Если же мы устраним соревнование из греческой жизни, перед нами тотчас предстанет догомеровская бездна с ужасной, дикой ненавистью и жаждой уничтожения. Этот феномен, к сожалению, проявлялся нередко, когда выдающаяся личность, благодаря большому, блестящему делу, вдруг исключалась из состязания и становилась, согласно собственному суждению и суждению своих сограждан, hors de concours143. Последствия этого, почти без исключения, самые ужасные; обыкновенно из этих последствий выводят заключение, что грек был не в состоянии переносить славу и счастье, но вернее сказать, он не мог переносить славы без дальнейшего состязания и счастья как венца состязания. Ярким примером служит судьба Мильтиада. Несравненный успех при Марафоне поставил его на исключительную высоту, выше всех его соратников: и вот он чувствует, как в нем пробуждается низкая мстительная страсть, направленная против одного паросского жителя, с которым он находился во вражде с юных лет. Для удовлетворения этой страсти он злоупотребляет своей славой, своей государственной властью, своей честью гражданина и сам обесчещивает себя. Сознавая неудачу, он пускается на недостойные махинации. Он вступает в тайную и нечестивую связь с жрицей Деметры Тимо и хочет войти ночью в священный храм, куда не допускается ни один мужчина. Но когда он, перепрыгнув стену, приближается к святилищу богини, его вдруг охватывает чувство панического страха: обезумевший, он чувствует, что его гонят прочь, и, снова перепрыгивая через стену, падает разбитый и тяжело раненный. Приходится снять осаду, народный суд ожидает его, а позорная смерть кладет свою печать на блестящий геройский жизненный путь, чтобы омрачить его перед всем потомством144. Зависть небожителей ранила его после Марафонской битвы. И эта зависть богов разгорается все сильнее при виде человека, который остался без соперников на исключительной высоте славы. Наравне с ним теперь одни лишь боги – и потому они против него. Они склоняют его к спесивому поступку
Заметим еще, что так, как гибнет Мильтиад, гибли благороднейшие греческие государства, когда на ристалище, благодаря заслугам и удаче, они достигали храма Нике. Афины, уничтожившие независимость своих союзников и жестоко подавлявшие восстания покоренных, Спарта, после Эгоспотамской битвы145 еще более жестоко и неумолимо доказывавшая свой перевес над Элладой – тоже по примеру Мильтиада довели себя до гибели через спесивые деяния; все это – доказательство того, что без зависти, ревности и честолюбия в состязании эллинское государство, как и эллинский человек, вырождается. Оно становится злым и жестоким, оно становится мстительным и нечестивым, короче говоря, «догомеровским», и тогда достаточно панического страха, чтобы привести его к падению и гибели. Спарта и Афины отдаются Персии, как это сделали Фемистокл и Алкивиад; они изменили эллинству, отказавшись от благороднейшей коренной эллинской идеи состязания; и Александр, грубая и усеченная копия греческой истории, создает вселенского эллина и так называемый «эллинизм».

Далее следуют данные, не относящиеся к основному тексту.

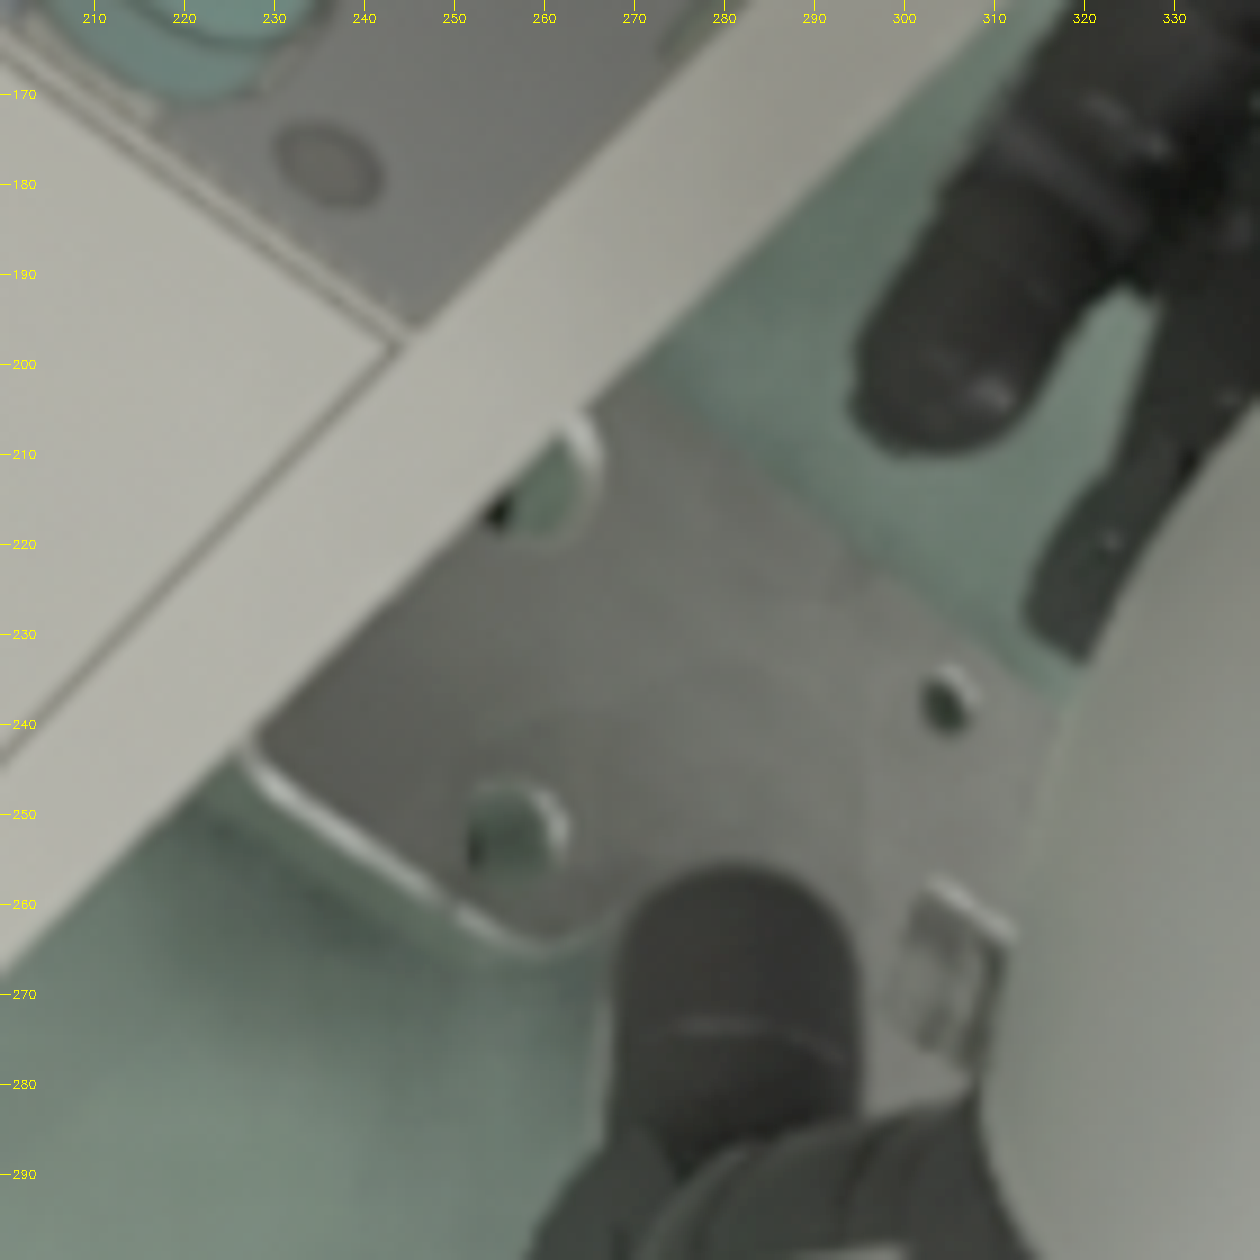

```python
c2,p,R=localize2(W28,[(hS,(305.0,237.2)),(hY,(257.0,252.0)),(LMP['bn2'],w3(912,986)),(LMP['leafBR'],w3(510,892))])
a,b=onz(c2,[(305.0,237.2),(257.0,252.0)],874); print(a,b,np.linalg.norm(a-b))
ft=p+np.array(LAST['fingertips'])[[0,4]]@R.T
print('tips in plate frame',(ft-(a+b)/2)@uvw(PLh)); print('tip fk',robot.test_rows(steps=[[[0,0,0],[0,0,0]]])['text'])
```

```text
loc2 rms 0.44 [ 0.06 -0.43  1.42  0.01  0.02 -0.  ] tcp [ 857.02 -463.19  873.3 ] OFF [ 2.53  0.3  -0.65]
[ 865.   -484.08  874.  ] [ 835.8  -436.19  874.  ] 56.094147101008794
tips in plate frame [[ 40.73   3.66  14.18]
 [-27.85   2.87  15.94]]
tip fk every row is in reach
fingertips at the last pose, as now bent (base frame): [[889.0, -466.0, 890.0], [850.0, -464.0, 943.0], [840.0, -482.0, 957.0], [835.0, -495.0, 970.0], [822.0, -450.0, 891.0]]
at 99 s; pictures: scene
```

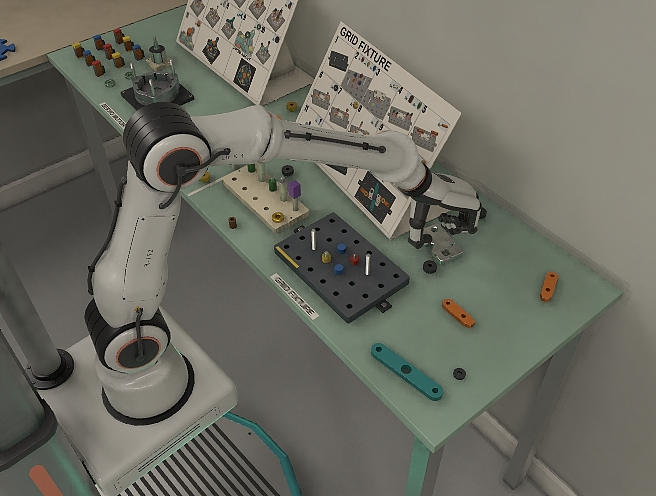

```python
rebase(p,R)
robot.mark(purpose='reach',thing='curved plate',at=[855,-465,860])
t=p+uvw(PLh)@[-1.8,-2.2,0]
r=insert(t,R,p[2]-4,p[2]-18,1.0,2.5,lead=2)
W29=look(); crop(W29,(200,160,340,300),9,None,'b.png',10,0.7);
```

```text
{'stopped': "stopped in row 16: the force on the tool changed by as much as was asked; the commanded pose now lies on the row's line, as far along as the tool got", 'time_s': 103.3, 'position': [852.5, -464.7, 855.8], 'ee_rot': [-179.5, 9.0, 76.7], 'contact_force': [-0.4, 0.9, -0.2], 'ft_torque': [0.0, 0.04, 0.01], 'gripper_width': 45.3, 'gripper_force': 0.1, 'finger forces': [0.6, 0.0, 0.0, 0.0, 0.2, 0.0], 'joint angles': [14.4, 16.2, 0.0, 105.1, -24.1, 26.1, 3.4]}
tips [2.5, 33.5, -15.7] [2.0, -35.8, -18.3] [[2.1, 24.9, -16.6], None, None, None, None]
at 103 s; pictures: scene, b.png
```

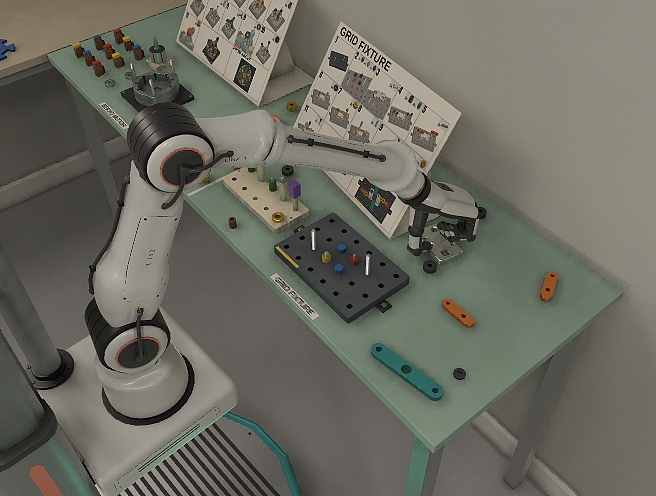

Философия в трагическую эпоху Греции146
Когда мы рассуждаем о людях, от нас отдаленных, нам достаточно знать их цели, чтобы в общем или одобрить, или отвергнуть их. О более близких мы (кроме того) судим по средствам, употребляемым ими для достижения их цели: часто мы осуждаем цели, но любим людей за средства и способы их хотения. Всякие философские системы только для своих основателей представляют неопровержимую истину; всем позднейшим философам они обыкновенно кажутся великой сплошной ошибкой, а заурядные головы видят в них сумму ошибок и истин, в конечной же цели – несомненное заблуждение и потому отвергают их. Многие люди отвергают всякого философа, раз его цель не та самая, что их, собственная; так поступают более отдаленные. Кто же вообще в состоянии радоваться великим людям, тот радуется и таким системам, даже если они совершенно ошибочны: в них все же содержится один вполне неопровержимый пункт – индивидуальное настроение, окраска; ими можно воспользоваться, чтобы создать картину философа, точно так же, как по растению определенного места можно судить о почве. Во всяком случае, данный способ жить и созерцать дела житейские – однажды существовал и, следовательно, он возможен: «система» или, по крайней мере, часть этой системы – произведение этой почвы.